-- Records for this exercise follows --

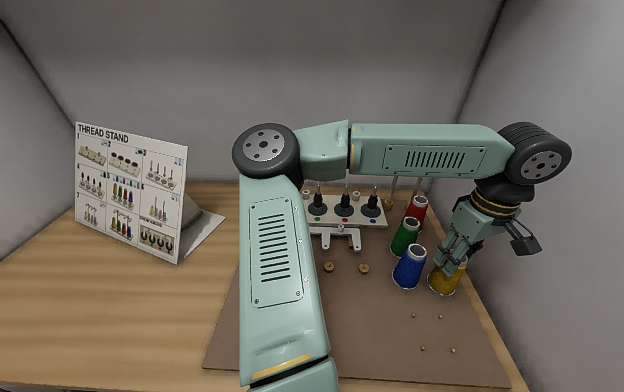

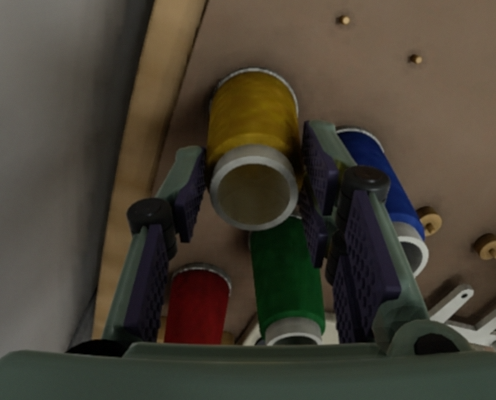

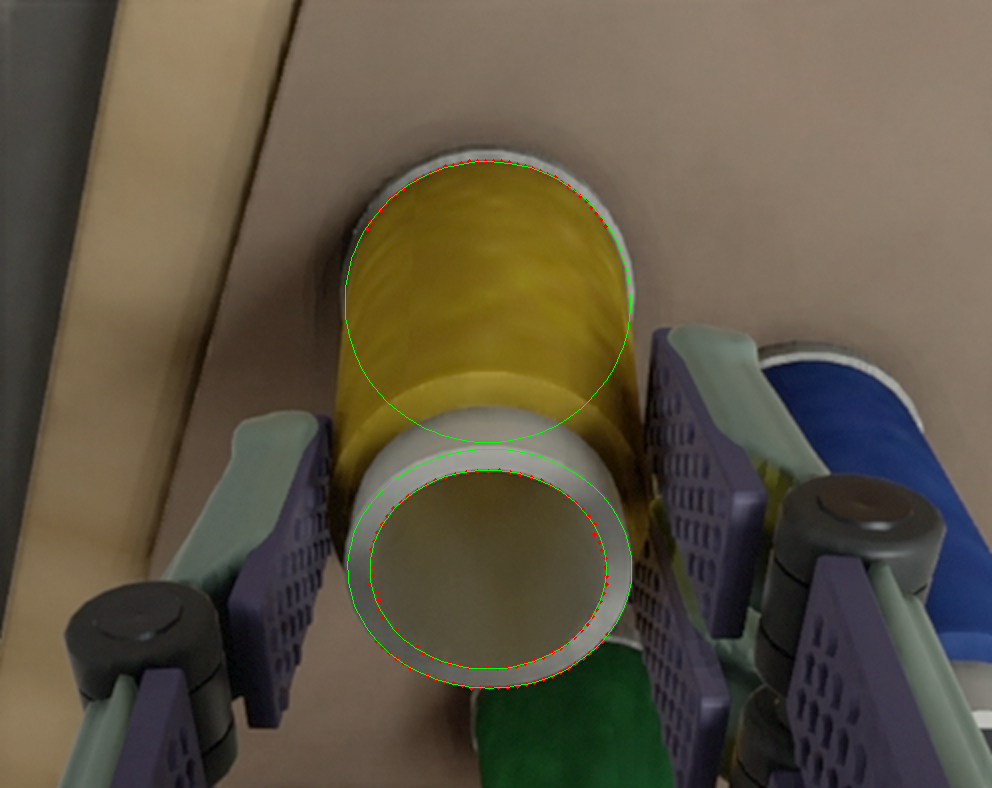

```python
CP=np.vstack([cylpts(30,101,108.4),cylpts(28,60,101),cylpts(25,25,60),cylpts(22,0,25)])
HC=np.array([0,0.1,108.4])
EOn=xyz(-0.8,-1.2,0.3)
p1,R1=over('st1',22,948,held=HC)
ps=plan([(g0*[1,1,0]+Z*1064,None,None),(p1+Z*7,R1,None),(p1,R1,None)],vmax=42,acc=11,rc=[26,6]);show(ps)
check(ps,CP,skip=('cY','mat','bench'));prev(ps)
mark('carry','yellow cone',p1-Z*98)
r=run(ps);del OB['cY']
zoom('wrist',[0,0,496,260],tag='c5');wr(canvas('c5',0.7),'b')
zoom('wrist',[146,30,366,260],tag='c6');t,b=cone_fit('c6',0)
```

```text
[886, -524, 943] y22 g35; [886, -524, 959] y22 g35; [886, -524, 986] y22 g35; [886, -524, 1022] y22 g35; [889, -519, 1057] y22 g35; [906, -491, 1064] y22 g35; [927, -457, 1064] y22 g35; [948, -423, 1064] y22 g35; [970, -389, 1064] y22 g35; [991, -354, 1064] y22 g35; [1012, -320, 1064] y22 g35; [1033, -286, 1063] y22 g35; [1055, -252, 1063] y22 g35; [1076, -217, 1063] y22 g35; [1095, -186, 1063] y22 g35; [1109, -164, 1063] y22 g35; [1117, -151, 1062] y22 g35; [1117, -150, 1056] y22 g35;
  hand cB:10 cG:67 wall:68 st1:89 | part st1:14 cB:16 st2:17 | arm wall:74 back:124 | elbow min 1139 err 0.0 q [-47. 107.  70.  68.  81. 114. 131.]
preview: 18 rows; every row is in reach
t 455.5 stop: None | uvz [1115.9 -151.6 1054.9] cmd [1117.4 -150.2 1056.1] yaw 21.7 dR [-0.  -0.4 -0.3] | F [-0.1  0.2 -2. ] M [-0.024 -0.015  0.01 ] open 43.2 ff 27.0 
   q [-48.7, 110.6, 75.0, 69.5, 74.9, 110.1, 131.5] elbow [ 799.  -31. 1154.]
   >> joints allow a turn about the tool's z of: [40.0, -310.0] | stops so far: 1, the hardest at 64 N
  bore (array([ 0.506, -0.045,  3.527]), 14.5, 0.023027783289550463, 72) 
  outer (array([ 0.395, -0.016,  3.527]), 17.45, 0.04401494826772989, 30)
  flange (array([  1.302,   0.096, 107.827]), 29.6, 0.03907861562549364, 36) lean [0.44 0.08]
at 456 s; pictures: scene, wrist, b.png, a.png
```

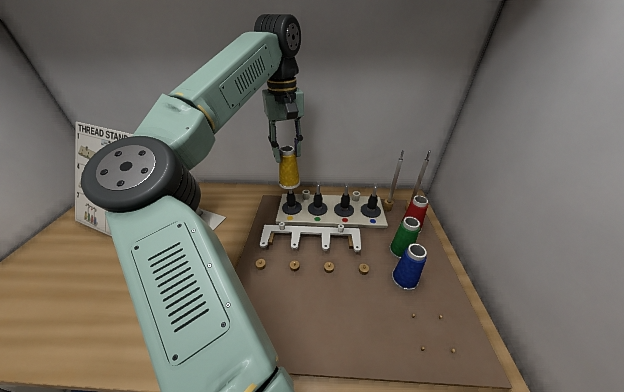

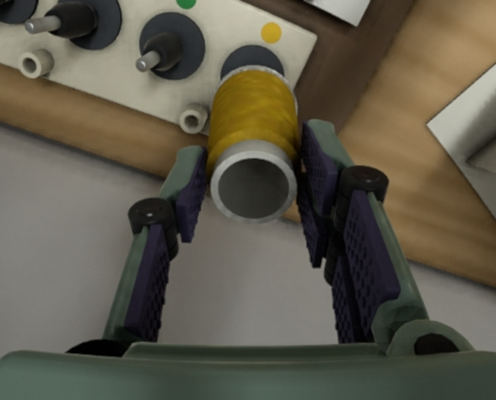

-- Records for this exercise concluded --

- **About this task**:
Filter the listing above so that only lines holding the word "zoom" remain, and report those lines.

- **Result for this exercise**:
zoom('wrist',[0,0,496,260],tag='c5');wr(canvas('c5',0.7),'b')
zoom('wrist',[146,30,366,260],tag='c6');t,b=cone_fit('c6',0)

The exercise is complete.